La course au gigantisme fait exploser les frais d’organisation des Jeux olympiques. Une manifestation qu’il vaut mieux regarder qu’organiser...
Accueillir les grandes manifestations sportives internationales a forcément un coût. Les Londoniens commencent à y penser.
Alors que la capitale britannique est en pleine préparation des prochains Jeux olympiques d’été, les débats s’enveniment sur le coût de plus en plus exorbitant de ces grandes manifestations dont le cahier des charges est en lui-même une rude épreuve. Fait significatif, qui peut expliquer l’inquiétude des Londoniens, le budget prévisionnel est passé de 3 milliards € à 11 milliards €, en 7 ans. Mais, compte tenu notamment des règles draconiennes de sécurité, des parlementaires craignent que le coût final approche les 29 milliards € !
Si le principe même des Jeux olympiques peut être encore perçu positivement comme un des rares moments où les peuples du monde entier peuvent rivaliser pacifiquement entre eux, il ne faut pas oublier que la plus grande compétition sportive mondiale nous donne également des images symboliquement très fortes. On se souviendra de la flamme olympique portée par Cathy Freeman, athlète aborigène et de la culture de son peuple qui fut mis à l’honneur lors de la cérémonie d’ouverture des jeux de Sydney, on n’oubliera pas le poing tendu sur le podium des sprinters noir américain, Tommie Smith et John Carlos, protestant contre la ségrégation raciale aux USA, et plus tragiquement, on garde en mémoire la tuerie des Jeux de Munich, en 1972, où 11 athlètes israéliens furent assassinés par le commando Septembre noir.
Les Jeux olympiques ont toujours été un évènement politique et économique autant que sportif, ne serait-ce qu’en raison de l’exceptionnelle diffusion médiatique dont ils font l’objet.
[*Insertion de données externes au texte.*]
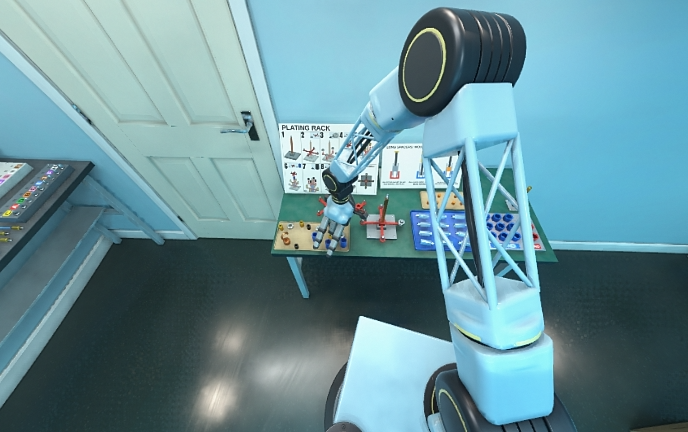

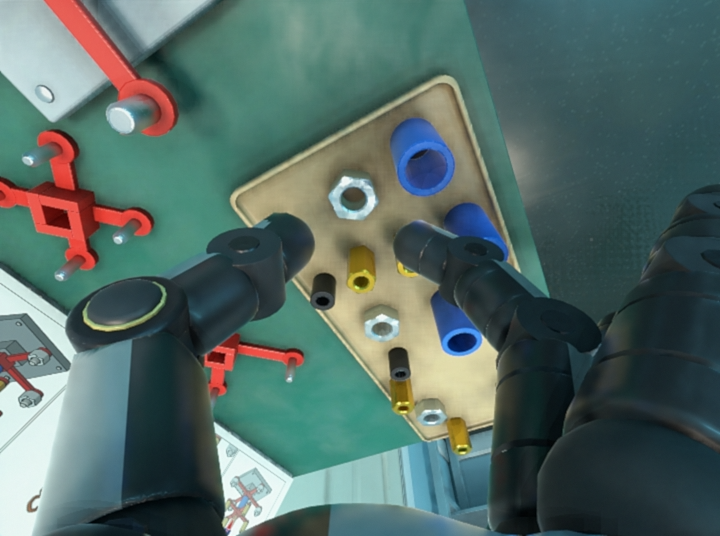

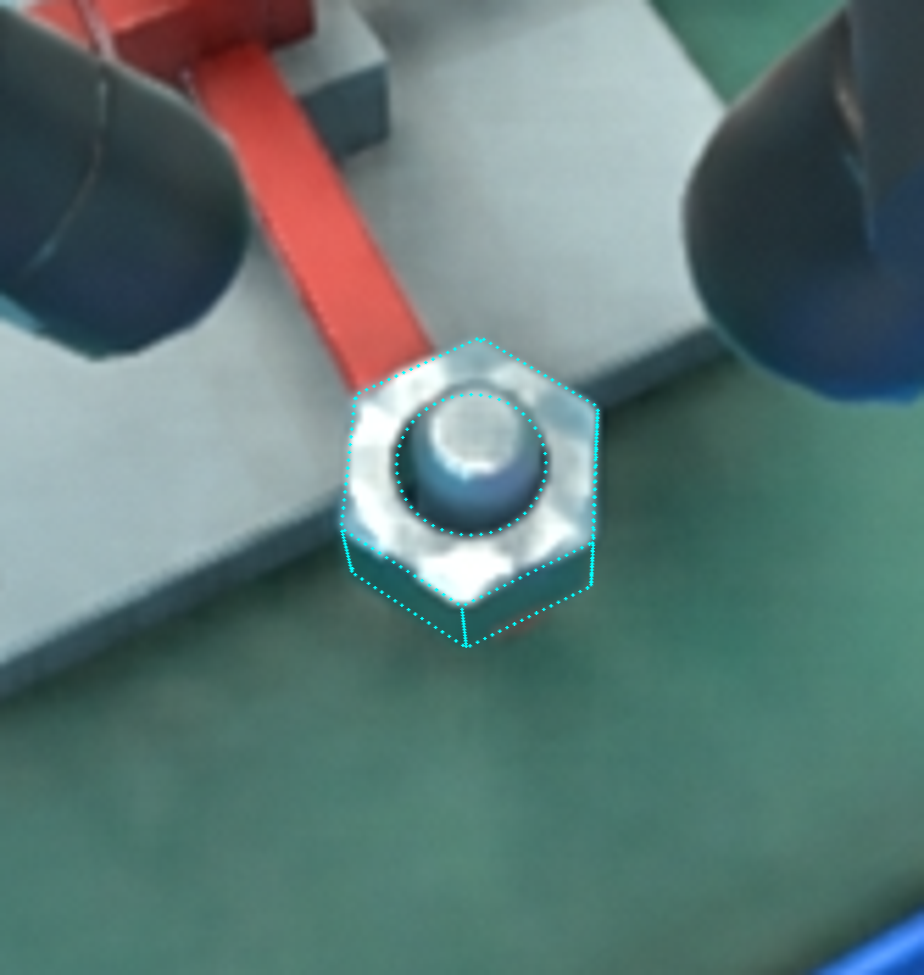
Ce qui est regrettable de nos jours, c’est que le coût de leur organisation en interdise l’accès à de nombreux pays,sauf à risquer un endettement considérable.
La question se pose de savoir si à compétition internationale de cette ampleur, il ne doit pas y avoir financement international, au moins pour certains postes de dépenses. D’après les chiffres publiés sur les Jeux de Londres, l’ordre décroissant des dépenses donne 7,8 milliards € pour les transports, 2,4 milliards € pour l’organisation, 1,2 milliard € pour le stade olympique, 675 millions € pour le village olympique, 670 millions € pour la sécurité et 98 millions € pour les cérémonies d’ouverture et de clôture des Jeux.
Si les infrastructures de transport et d logements sont évidemment des investissements profitables aux Londoniens dans le temps, les autres postes sont des charges ponctuelles énormes sur lesquelles on peut s’interroger. Faut-il que chaque cérémonie d’ouverture se veuille encore plus démesurée que la précédente, dans une folle course au prestige d’un instant ? Pour rivaliser avec Pékin, le gouvernement britannique a doublé le seul budget consacré aux cérémonies... Autant d’éléments qui font que l’on peut se demander si les Parisiens n’ont pas fait une excellente affaire en n’organisant pas les Jeux de 2012.